Balancing the carrot of voluntary disclosure with the stick of criminal prosecution and willful FBAR penalties requires the IRS to walk a fine line. Indeed, the more they enforce FBARs, the more the IRS risks driving people away, as opposed to bringing people in under the tent of the voluntary disclosure program. If recent cases are any indication, it appears that the IRS cares little about the impact that its heavy-handed approach to enforcing FBARs has on the willingness of those with undisclosed foreign accounts to make voluntary disclosures.
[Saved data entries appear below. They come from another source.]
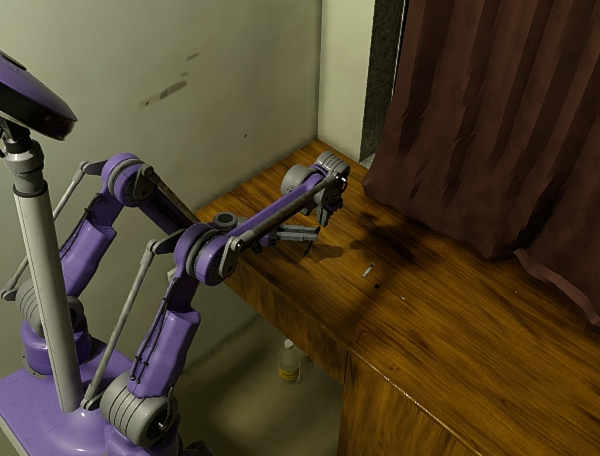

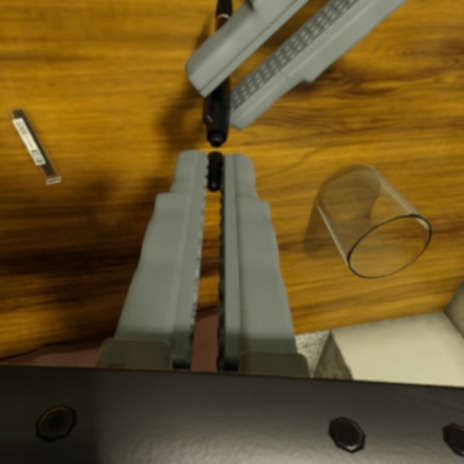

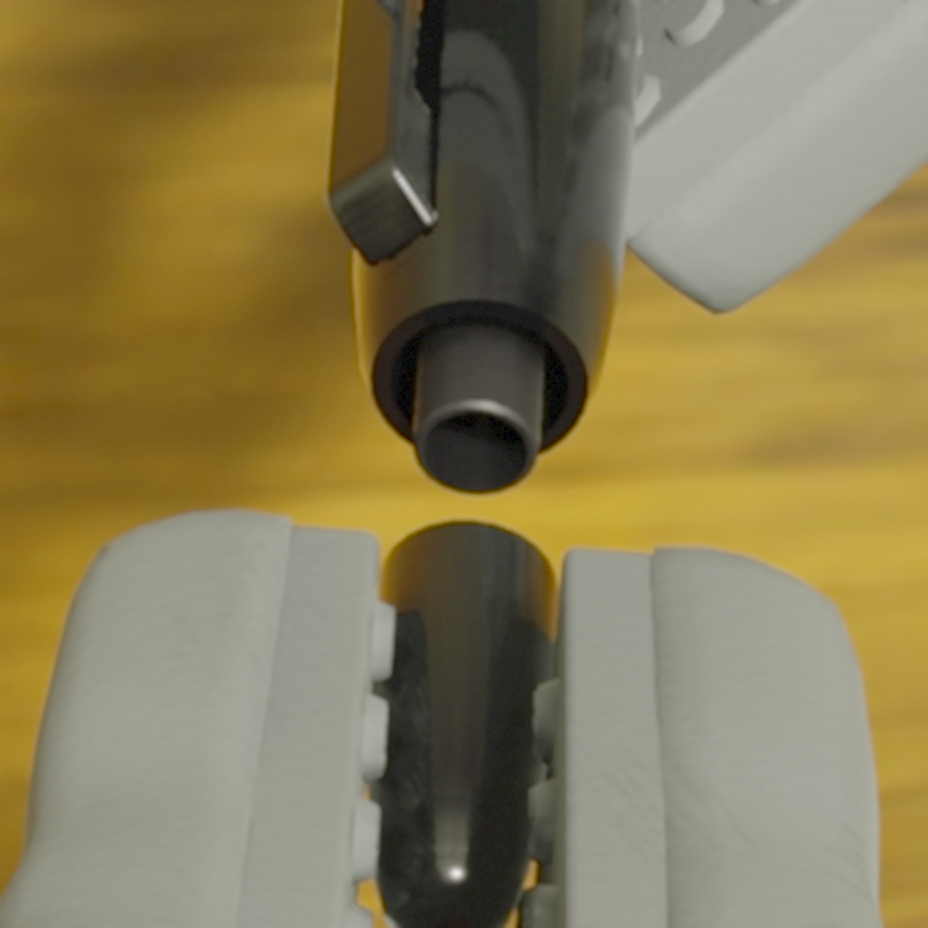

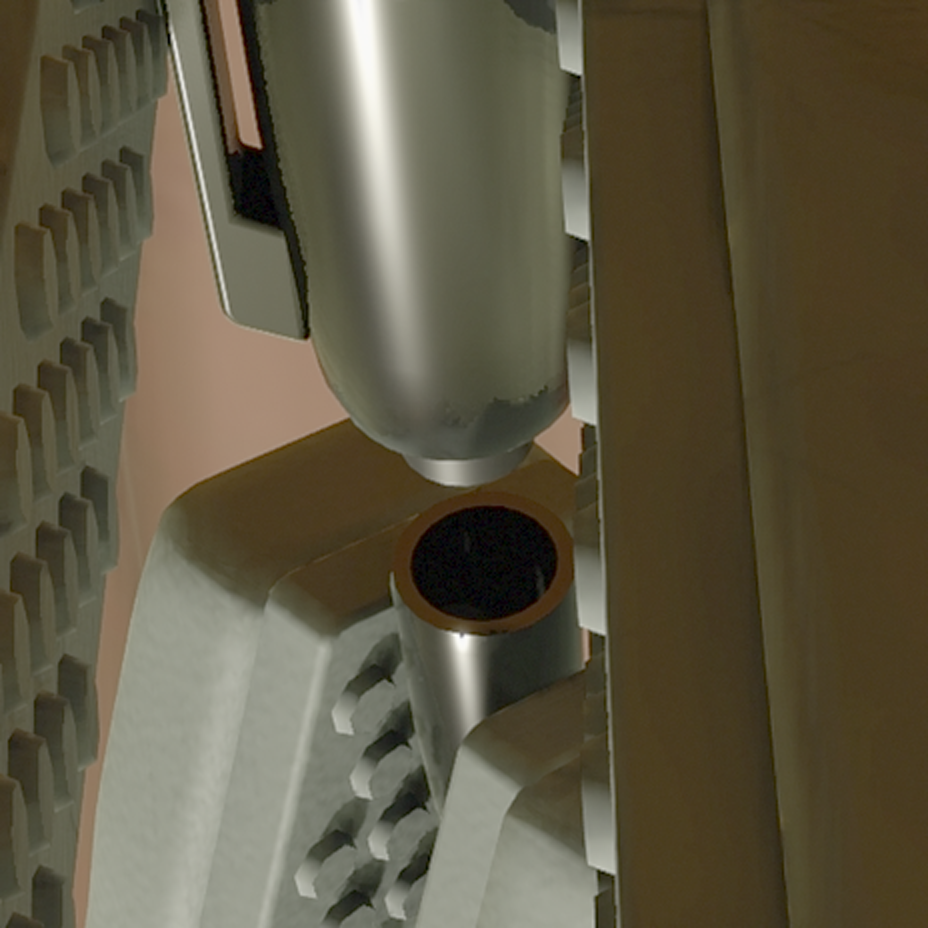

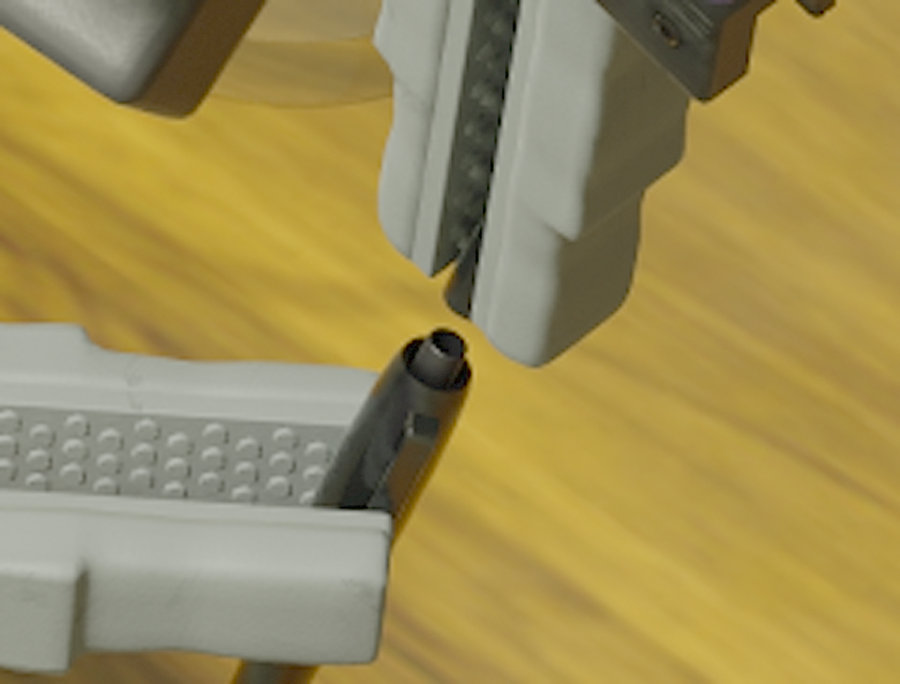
The IRS has shown that it will not hesitate to seek maximum willful FBAR penalties. For example, in July 2012, two former UBS clients were ordered to pay $ 2.5 million in civil penalties for willfully failing to file FBARs on millions of dollars they held in offshore accounts that were located in bank secrecy havens.
The following examples illustrate situations in which willfulness may exist:
- Jill has a foreign bank account. She admits knowledge of, but fails to answer the question on Schedule B of her return concerning whether she has an interest in a foreign account. When asked, Jill does not have a reasonable explanation for failing to answer the question and for failing to file the FBAR. A determination that the violation was willful would be appropriate.
- Jack has a foreign bank account that he has failed to disclose. He received a warning letter informing him of the FBAR filing requirement. Notwithstanding that, he continues to fail to file the FBAR in subsequent years. When asked, Jack does not provide a reasonable explanation for failing to file the FBAR. To make matters worse, Jack fails to report income associated with the foreign account. A determination that the violation was willful would be appropriate.
- Tom is a U.S. citizen. He has a foreign bank account with Credit Suisse. Tom files an FBAR in earlier years. However, he fails to file one in subsequent years, despite having an obligation to do so. When asked to explain why he didn’t file an FBAR in subsequent years, Tom does not have a reasonable explanation. Further compounding Tom’s problem is the fact that he failed to report a substantial amount of interest associated with that same account during the years that he failed to file the FBAR.
The following example illustrates a situation where willfulness does not exist:
Fred is a U.S. citizen. He has three foreign bank accounts with Credit Suisse. Fred files an FBAR in 2007, but omits one of these accounts. He closed the omitted account just a few weeks before June 30, 2008, the date that he filed his FBAR for tax year 2007. However, Fred reported all income associated with the omitted account on his 2007 tax return.
When asked why he didn’t disclose the omitted account, Fred explains that it was due to unintentional oversight. During a subsequent examination, Fred provides all of the information requested pertaining to the omitted account. None of the information discloses anything suspicious about the account.